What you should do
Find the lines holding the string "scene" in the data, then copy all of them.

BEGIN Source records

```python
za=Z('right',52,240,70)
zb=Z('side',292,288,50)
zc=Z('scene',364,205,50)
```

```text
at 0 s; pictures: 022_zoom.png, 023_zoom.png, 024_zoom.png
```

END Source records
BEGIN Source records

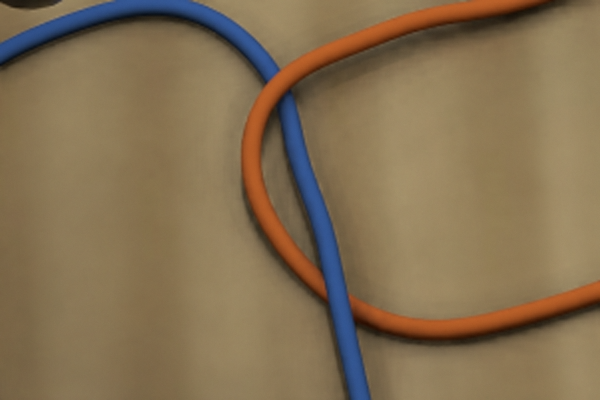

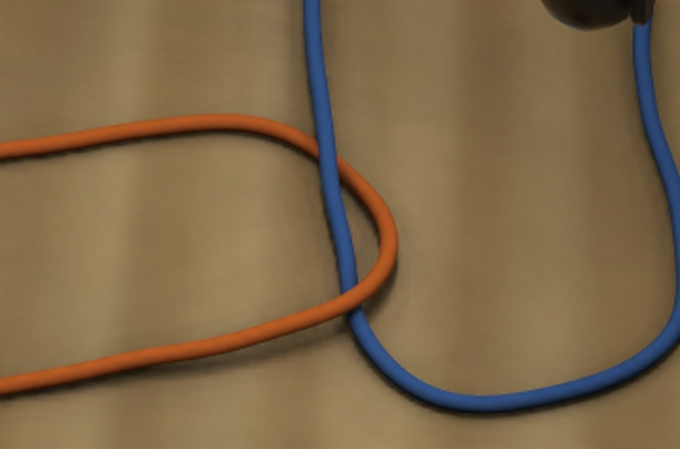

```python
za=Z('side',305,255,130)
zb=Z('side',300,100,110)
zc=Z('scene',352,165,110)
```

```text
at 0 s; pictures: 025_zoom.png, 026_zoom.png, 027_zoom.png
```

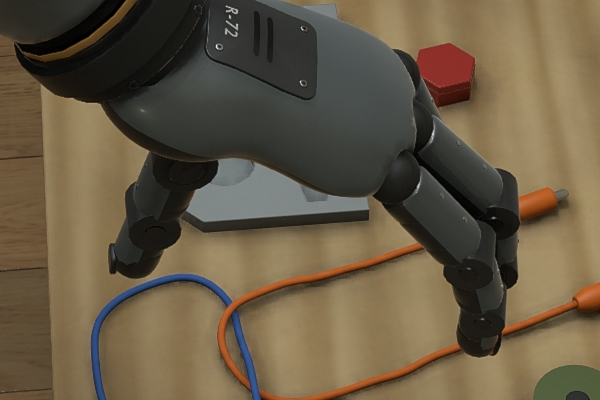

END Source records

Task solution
zc=Z('scene',364,205,50)
zc=Z('scene',352,165,110)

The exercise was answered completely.